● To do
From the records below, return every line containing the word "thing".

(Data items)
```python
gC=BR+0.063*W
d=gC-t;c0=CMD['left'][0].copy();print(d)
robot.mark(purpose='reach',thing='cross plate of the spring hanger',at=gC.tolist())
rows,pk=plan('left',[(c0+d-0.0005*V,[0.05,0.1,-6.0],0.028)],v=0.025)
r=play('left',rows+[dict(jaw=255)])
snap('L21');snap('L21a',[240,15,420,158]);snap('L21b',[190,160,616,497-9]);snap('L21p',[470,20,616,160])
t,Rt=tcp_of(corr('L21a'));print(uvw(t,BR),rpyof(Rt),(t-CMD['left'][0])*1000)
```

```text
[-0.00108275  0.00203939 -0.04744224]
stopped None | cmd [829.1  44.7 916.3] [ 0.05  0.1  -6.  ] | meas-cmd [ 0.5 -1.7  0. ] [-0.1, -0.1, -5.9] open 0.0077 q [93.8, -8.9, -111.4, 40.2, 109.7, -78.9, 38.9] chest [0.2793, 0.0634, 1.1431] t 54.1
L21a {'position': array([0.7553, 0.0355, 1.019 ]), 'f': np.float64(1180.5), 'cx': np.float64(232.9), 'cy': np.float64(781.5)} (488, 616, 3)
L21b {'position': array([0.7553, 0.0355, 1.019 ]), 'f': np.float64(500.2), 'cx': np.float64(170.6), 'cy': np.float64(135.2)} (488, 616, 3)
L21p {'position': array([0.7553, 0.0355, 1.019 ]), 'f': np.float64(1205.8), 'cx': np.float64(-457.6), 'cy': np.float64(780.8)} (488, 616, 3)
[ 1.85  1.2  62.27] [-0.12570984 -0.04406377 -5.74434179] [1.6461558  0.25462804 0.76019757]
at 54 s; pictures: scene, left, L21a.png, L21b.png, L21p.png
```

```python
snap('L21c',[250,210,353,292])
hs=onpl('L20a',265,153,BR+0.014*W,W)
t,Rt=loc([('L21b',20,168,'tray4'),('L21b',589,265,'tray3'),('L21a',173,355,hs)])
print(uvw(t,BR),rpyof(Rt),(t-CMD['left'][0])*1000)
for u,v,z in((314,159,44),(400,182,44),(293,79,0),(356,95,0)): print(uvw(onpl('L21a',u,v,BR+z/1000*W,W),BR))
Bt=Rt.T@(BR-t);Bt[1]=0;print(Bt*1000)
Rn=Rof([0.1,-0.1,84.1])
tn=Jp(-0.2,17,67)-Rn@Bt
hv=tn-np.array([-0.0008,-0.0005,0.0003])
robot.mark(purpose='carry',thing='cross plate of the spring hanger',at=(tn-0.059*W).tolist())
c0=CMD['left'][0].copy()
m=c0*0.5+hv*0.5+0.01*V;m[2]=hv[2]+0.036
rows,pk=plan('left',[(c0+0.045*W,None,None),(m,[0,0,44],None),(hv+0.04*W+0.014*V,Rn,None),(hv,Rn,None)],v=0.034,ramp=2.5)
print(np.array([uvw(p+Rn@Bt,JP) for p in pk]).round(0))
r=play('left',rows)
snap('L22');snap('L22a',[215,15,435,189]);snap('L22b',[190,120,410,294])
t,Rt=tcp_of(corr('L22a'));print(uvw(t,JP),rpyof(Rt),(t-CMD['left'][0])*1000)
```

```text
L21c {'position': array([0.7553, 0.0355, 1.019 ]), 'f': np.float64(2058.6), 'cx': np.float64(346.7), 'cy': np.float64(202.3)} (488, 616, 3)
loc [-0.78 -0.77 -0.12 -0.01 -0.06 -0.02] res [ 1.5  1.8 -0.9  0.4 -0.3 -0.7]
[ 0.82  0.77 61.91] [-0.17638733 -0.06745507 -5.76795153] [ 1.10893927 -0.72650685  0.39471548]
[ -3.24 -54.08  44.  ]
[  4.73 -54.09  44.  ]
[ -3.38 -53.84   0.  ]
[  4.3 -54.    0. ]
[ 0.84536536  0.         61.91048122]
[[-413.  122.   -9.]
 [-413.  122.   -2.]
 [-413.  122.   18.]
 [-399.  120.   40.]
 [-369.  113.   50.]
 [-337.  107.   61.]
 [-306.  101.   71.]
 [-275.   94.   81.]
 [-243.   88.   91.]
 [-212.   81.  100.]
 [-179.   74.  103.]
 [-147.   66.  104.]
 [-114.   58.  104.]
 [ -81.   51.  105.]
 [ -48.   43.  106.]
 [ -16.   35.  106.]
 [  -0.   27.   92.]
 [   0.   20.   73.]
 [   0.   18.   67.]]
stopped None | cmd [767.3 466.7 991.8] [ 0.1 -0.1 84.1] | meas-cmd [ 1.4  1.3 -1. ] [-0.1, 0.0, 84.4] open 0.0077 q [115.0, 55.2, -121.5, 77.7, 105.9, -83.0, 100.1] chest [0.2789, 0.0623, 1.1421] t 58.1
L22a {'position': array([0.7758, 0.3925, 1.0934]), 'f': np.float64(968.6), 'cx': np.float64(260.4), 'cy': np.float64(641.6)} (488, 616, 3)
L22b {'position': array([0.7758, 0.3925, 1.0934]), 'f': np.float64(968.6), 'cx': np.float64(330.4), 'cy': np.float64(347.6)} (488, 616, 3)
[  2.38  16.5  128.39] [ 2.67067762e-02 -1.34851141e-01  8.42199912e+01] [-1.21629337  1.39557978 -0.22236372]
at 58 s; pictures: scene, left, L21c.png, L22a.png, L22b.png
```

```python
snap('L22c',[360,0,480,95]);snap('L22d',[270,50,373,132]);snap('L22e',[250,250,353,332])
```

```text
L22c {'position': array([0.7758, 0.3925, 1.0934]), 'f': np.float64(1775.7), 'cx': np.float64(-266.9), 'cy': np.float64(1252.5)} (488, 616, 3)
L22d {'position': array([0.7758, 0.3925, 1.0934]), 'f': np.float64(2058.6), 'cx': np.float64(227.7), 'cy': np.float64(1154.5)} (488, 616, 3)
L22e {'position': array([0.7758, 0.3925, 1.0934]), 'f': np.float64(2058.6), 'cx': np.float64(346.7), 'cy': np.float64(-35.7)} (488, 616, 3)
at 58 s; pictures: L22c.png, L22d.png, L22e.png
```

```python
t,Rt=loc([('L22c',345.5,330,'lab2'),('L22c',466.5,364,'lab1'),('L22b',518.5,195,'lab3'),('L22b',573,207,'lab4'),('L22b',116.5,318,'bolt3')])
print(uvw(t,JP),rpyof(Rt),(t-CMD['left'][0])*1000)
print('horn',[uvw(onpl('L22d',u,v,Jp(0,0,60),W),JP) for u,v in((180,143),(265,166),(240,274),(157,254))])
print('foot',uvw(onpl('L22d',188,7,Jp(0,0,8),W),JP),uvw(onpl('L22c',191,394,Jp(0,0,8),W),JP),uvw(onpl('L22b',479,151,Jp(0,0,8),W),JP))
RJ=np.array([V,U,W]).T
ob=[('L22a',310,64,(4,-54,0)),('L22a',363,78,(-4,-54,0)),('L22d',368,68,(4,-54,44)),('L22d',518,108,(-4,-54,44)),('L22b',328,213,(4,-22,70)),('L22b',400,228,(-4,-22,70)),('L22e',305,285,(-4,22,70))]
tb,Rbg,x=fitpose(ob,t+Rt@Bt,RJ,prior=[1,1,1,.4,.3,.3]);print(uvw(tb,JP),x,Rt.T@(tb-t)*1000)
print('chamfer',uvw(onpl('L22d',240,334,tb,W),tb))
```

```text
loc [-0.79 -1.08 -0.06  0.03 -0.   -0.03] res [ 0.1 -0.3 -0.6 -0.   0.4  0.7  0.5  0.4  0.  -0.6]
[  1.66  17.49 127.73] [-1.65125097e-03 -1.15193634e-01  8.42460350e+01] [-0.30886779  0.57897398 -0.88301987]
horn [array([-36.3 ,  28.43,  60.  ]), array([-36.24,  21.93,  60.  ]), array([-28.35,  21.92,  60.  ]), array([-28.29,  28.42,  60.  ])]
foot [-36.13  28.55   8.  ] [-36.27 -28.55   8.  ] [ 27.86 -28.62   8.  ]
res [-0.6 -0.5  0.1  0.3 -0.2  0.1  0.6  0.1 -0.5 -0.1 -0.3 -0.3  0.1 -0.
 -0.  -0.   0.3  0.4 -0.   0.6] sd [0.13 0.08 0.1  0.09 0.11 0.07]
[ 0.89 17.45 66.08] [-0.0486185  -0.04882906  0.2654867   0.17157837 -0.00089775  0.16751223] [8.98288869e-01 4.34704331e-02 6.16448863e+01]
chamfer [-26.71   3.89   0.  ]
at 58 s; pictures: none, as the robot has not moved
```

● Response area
robot.mark(purpose='reach',thing='cross plate of the spring hanger',at=gC.tolist())
robot.mark(purpose='carry',thing='cross plate of the spring hanger',at=(tn-0.059*W).tolist())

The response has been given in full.